Beauty & Personal Care
An esthetician drafts a blog post on retinol's collagen-boosting effects. The fact-check phase flags 5 sentences citing 'studies show' without specifying. The rewrite forces named studies (Kligman 1986 and a 2019 follow-up) and removes one paragraph entirely about microbiome impact (insufficient evidence). The post passes a client's compliance review and runs on the medspa's site without legal review delay.
Local & Trade Services
A general contractor writes a homeowner guide on whether spray foam insulation off-gasses. The fact-check phase catches a 2008 source treated as current and an industry-association source treated as neutral research. The rewrite cites a 2022 EPA review and notes the off-gassing window honestly.
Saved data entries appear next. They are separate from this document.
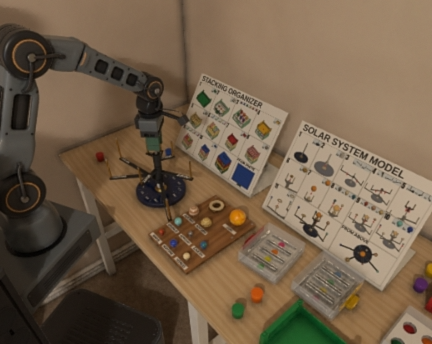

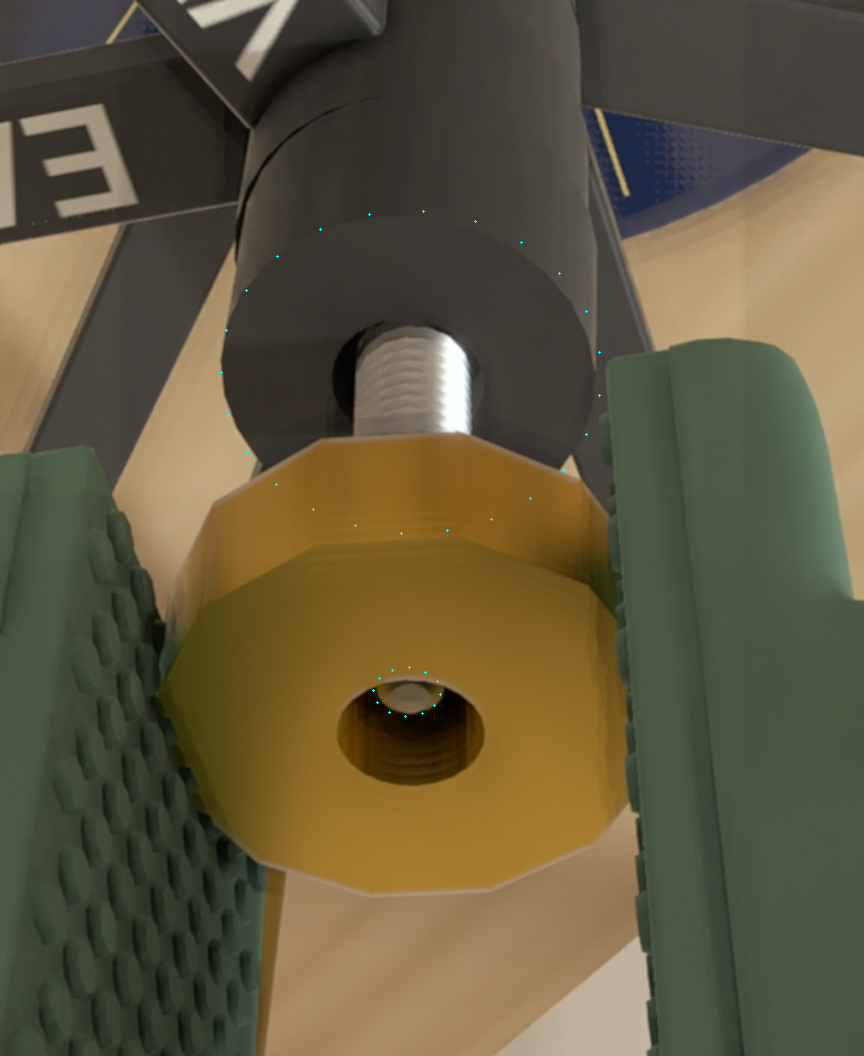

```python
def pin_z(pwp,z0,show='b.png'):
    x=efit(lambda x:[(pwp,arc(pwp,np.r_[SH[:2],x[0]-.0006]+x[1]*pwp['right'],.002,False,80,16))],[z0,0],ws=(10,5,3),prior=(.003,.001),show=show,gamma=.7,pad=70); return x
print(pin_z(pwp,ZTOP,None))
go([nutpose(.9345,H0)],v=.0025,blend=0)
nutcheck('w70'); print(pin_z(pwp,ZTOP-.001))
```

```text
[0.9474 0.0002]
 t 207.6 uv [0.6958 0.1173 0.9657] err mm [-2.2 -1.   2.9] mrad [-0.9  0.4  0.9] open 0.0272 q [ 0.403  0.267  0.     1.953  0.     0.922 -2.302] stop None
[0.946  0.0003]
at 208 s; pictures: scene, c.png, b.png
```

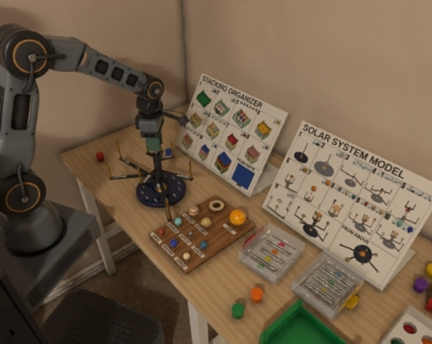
Avoids a small but real liability — the contractor's previous draft would have minimized a real customer concern.
Frequently Asked
Why use this instead of just running ChatGPT with web search on?
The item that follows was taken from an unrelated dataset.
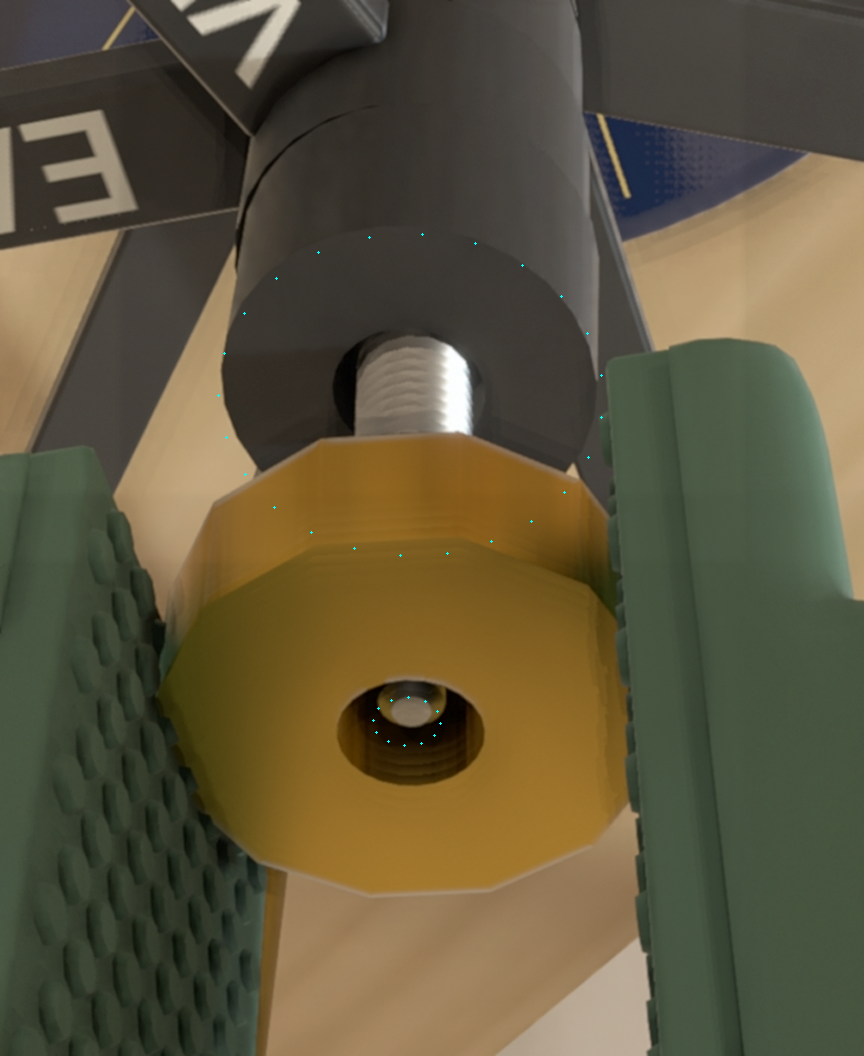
Web search retrieves sources. This prompt forces a self-critique step that catches weak citations even when the source exists. The model will happily cite a 2014 nutritional study and treat it as current. The fact-check phase forces it to flag sources older than 2018 or behind paywalls and rewrite. Use web-search-only for fact gathering. Use this prompt when the output will be published with your name on it and a stale source could damage credibility. Magnesium-for-sleep is a real example where 80% of online sources are weak.
Is this safe to use on medical or financial content?
It's a guardrail, not a license. The prompt reduces obvious citation problems but doesn't make AI content compliant for regulated topics. If you're publishing health, finance, or legal claims, treat the output as a first draft to hand to a credentialed reviewer. The 'INSUFFICIENT EVIDENCE' fallback in the prompt is the safety valve — if you ignore it and publish anyway, the prompt didn't protect you. For pharma or medical device content, don't use AI at all; the FDA scrutiny isn't worth the time saved.
What's the most common failure mode here?
The model self-critiques softly. It flags 2 sentences when there should be 7. Force it to flag a minimum percentage ('flag at least 30% of sentences for review') or it'll rubber-stamp its own draft. Second failure: the rewrite phase quietly replaces a weak source with a weaker one (a Reddit thread instead of a 2016 paper). Demand that rewrites cite open-access peer-reviewed sources with URLs, and read every replacement. AI fact-checking only works if you verify the verifier.
How is this different from running the draft through a separate prompt for review?
A two-prompt workflow gets you the same draft you started with because you forgot the original spec by the time you wrote the review prompt. This prompt forces the model to hold draft and critique in the same context window so the rewrite addresses the exact claim, not a remembered approximation. The single-prompt structure also makes it impossible to skip the critique step — which is what happens 70% of the time when you split it into two prompts and run out of time.